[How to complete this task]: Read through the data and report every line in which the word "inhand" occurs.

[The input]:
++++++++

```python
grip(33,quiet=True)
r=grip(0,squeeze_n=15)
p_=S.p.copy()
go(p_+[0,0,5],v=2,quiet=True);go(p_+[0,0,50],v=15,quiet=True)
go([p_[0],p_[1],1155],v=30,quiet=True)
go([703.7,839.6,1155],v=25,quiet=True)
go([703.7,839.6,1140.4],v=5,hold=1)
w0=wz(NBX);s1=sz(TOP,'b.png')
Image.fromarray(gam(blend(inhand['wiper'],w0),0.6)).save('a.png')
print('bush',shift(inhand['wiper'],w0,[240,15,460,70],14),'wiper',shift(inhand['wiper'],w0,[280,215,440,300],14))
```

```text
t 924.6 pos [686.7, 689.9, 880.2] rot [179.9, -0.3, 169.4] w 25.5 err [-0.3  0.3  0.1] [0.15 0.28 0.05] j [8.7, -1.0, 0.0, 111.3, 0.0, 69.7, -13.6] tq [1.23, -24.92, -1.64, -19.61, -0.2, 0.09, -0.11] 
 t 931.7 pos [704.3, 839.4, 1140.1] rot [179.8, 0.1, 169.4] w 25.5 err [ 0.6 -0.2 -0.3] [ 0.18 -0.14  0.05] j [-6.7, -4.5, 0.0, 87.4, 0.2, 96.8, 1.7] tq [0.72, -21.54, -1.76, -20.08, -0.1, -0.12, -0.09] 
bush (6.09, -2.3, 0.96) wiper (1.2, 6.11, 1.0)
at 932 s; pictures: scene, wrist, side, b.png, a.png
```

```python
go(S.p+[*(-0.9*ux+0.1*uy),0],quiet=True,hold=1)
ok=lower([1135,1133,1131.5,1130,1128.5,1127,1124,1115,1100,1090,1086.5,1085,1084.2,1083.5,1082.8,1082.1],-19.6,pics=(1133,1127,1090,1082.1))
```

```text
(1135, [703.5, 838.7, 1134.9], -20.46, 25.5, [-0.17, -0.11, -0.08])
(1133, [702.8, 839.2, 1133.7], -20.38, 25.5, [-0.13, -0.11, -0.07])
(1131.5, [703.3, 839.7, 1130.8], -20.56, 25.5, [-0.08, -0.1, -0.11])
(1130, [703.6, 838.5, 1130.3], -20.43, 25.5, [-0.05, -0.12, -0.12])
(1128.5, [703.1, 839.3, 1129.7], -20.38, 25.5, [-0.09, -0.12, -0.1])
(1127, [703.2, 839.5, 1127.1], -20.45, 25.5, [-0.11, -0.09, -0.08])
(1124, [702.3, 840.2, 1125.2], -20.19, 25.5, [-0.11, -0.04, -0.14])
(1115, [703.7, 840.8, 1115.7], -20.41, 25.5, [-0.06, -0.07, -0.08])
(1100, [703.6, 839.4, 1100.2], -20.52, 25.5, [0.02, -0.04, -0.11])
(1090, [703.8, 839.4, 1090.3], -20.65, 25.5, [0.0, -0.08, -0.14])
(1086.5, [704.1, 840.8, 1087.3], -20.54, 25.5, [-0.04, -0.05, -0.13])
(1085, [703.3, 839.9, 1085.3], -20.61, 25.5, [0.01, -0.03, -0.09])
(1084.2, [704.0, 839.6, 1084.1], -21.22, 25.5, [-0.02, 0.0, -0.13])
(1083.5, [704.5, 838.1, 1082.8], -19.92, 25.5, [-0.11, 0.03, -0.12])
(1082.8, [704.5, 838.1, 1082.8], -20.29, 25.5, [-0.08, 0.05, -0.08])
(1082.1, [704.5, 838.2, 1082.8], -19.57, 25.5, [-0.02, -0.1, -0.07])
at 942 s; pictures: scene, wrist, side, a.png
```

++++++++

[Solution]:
Image.fromarray(gam(blend(inhand['wiper'],w0),0.6)).save('a.png')
print('bush',shift(inhand['wiper'],w0,[240,15,460,70],14),'wiper',shift(inhand['wiper'],w0,[280,215,440,300],14))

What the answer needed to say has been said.